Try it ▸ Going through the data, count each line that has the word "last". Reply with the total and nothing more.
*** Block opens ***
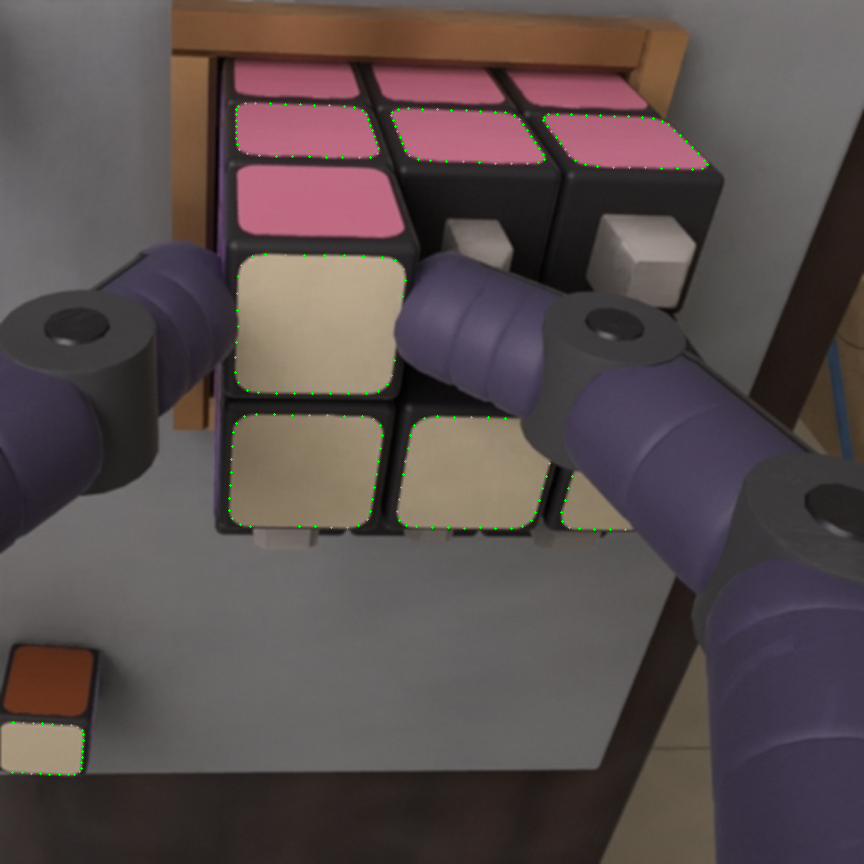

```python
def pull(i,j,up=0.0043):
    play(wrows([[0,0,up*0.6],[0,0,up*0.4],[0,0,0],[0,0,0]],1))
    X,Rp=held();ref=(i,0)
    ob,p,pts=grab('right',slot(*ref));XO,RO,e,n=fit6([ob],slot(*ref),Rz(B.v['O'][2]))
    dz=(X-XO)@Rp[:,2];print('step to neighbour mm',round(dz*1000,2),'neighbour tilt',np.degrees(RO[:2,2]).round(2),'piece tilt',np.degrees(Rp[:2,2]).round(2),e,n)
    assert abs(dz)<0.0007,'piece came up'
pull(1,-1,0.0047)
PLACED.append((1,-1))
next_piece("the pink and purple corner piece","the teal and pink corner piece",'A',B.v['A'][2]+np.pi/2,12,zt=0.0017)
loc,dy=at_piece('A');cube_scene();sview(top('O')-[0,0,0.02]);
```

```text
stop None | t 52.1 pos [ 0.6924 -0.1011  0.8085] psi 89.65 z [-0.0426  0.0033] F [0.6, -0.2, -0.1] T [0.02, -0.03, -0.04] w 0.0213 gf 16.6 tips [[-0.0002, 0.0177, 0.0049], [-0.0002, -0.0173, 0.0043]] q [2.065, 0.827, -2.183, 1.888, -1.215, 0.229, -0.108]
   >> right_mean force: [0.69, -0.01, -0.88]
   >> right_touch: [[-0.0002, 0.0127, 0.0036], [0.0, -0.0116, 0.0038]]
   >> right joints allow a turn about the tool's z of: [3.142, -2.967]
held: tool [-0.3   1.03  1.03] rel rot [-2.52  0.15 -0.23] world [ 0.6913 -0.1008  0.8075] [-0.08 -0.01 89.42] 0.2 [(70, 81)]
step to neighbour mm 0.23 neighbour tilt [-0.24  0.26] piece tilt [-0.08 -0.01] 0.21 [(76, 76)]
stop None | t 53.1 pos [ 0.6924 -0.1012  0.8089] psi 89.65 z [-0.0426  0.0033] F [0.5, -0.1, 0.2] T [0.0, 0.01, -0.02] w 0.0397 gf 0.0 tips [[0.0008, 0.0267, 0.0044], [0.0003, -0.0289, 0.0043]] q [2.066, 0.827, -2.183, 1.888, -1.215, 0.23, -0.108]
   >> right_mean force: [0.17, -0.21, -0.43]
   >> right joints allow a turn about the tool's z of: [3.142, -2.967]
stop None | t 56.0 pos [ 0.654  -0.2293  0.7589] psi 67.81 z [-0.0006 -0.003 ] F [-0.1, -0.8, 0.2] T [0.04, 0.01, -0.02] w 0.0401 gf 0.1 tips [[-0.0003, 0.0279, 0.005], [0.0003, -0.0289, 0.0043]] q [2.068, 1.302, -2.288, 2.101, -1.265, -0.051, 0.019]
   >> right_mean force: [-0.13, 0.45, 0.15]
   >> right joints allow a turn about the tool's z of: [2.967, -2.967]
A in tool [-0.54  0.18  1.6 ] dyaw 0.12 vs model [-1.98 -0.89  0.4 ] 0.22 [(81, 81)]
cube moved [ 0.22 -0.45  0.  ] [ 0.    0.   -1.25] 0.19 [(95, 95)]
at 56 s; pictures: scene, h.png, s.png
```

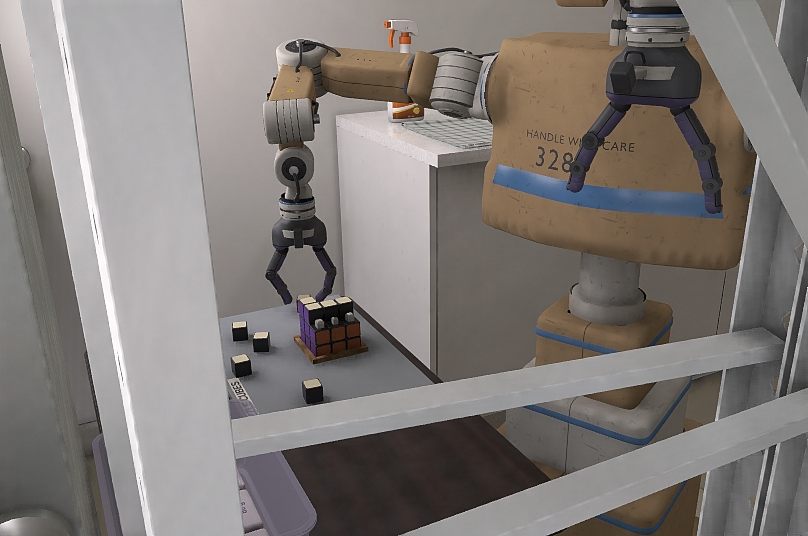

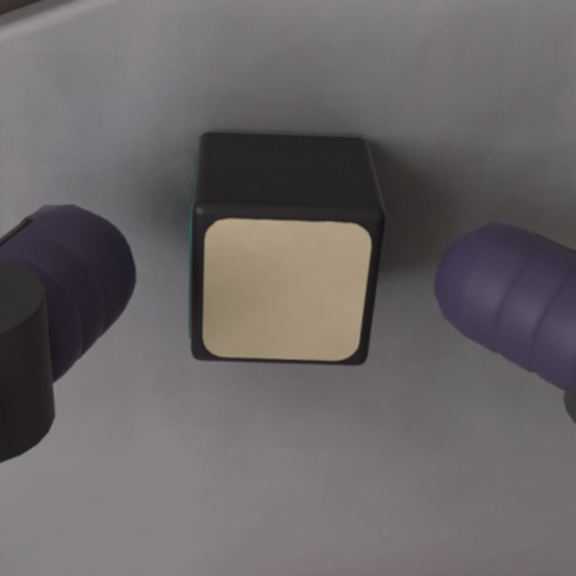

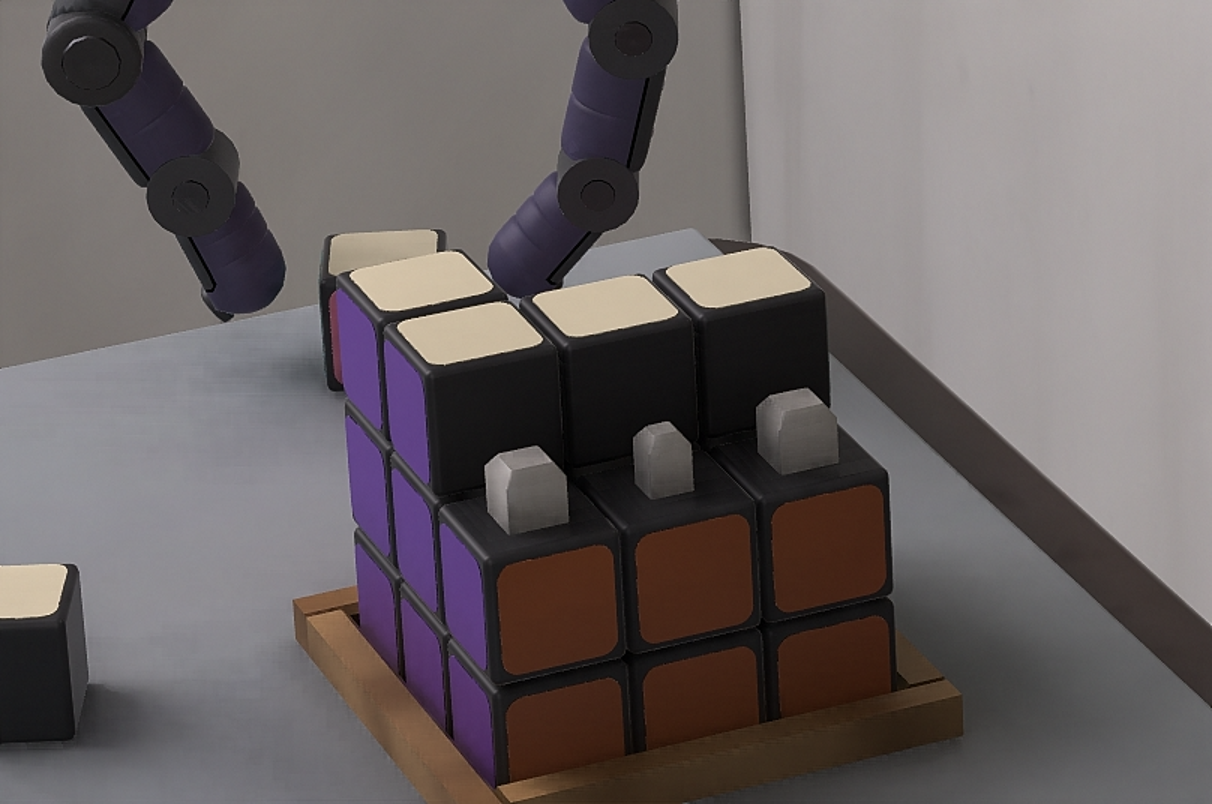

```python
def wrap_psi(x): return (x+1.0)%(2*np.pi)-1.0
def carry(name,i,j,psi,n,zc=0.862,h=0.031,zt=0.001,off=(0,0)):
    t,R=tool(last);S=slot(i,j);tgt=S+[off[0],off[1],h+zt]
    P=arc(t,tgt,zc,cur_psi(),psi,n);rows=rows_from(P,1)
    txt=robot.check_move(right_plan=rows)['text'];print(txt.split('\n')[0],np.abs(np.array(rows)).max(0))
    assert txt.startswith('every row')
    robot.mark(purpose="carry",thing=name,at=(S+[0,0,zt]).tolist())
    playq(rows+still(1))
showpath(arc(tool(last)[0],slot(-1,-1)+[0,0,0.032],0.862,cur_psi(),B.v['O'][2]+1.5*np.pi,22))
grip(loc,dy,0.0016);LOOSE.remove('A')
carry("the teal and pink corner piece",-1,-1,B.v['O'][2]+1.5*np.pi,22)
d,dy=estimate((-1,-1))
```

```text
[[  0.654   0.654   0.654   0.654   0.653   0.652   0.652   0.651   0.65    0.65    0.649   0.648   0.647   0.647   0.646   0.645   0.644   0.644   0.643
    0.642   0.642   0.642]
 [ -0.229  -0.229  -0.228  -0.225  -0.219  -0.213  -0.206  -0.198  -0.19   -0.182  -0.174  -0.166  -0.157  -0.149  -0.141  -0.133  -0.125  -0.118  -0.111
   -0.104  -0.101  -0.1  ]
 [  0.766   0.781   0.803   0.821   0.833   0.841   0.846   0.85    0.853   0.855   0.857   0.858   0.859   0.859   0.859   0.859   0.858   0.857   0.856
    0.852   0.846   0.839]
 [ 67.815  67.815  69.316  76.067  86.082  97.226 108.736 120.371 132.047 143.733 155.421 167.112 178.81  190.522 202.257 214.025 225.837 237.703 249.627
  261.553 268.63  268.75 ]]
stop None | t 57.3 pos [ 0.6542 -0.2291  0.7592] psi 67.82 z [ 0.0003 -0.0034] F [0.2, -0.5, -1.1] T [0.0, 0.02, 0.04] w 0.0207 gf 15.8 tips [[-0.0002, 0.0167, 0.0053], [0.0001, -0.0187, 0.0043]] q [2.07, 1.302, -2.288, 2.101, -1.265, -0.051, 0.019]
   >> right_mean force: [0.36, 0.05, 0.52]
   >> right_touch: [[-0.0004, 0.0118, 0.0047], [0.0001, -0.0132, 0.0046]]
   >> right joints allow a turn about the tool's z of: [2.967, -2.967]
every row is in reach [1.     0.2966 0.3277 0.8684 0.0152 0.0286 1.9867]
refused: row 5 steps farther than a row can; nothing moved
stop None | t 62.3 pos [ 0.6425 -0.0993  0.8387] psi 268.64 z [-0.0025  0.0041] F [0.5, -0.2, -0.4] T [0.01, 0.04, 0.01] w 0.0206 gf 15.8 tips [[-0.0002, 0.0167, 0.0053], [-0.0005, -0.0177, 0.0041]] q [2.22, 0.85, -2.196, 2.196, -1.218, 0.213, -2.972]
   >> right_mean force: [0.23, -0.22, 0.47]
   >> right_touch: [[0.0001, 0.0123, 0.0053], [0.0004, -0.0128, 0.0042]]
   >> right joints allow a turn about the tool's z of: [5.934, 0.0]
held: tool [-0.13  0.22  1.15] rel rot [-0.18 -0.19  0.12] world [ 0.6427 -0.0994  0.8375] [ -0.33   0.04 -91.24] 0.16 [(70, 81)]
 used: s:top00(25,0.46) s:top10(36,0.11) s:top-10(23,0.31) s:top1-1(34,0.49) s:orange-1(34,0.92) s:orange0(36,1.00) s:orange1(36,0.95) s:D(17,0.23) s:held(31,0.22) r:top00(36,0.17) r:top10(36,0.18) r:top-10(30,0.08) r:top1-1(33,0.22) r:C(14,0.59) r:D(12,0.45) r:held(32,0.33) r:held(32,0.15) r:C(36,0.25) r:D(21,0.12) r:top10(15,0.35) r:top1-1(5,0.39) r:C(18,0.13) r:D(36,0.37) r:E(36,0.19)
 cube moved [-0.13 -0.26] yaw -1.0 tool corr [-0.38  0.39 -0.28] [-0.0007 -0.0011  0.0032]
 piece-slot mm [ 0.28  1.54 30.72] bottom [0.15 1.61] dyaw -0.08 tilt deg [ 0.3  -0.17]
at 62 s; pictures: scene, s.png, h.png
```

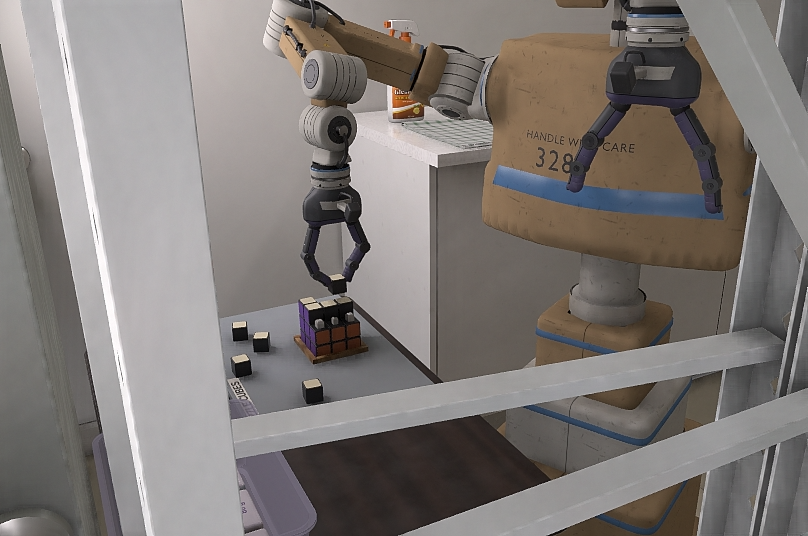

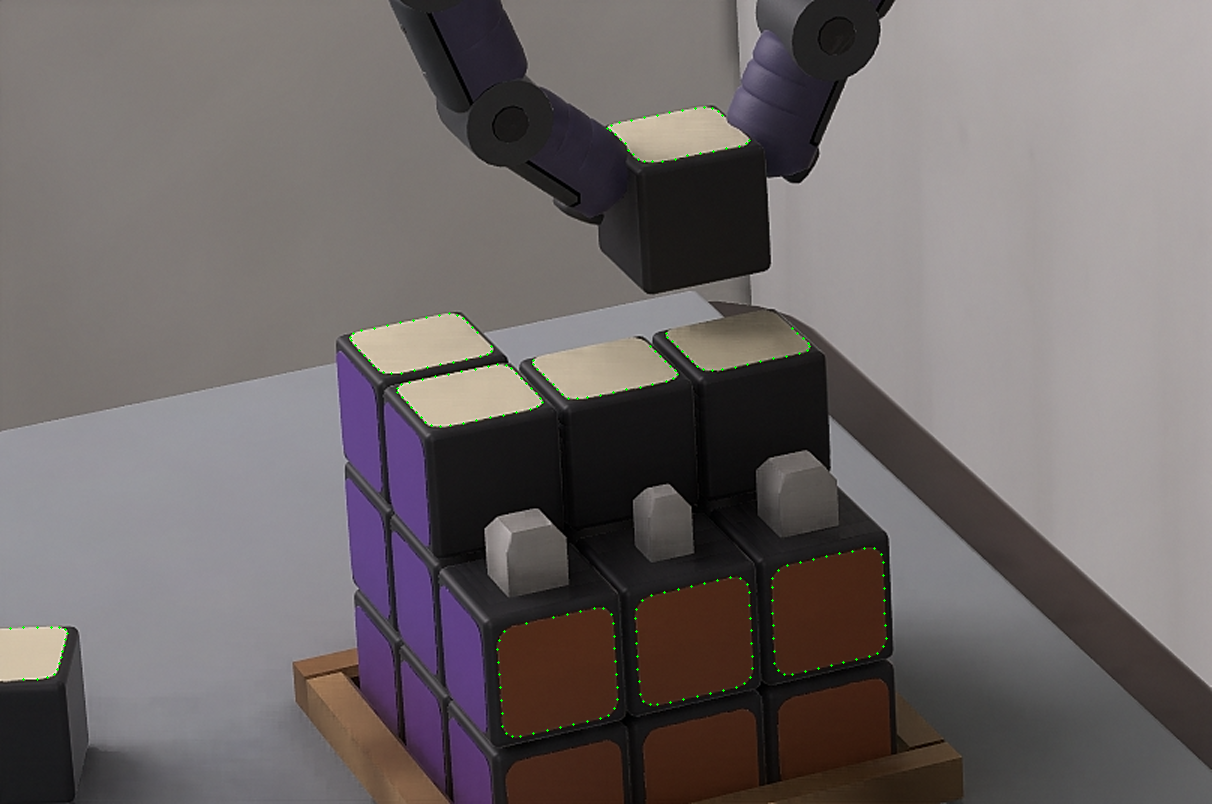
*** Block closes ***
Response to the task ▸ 2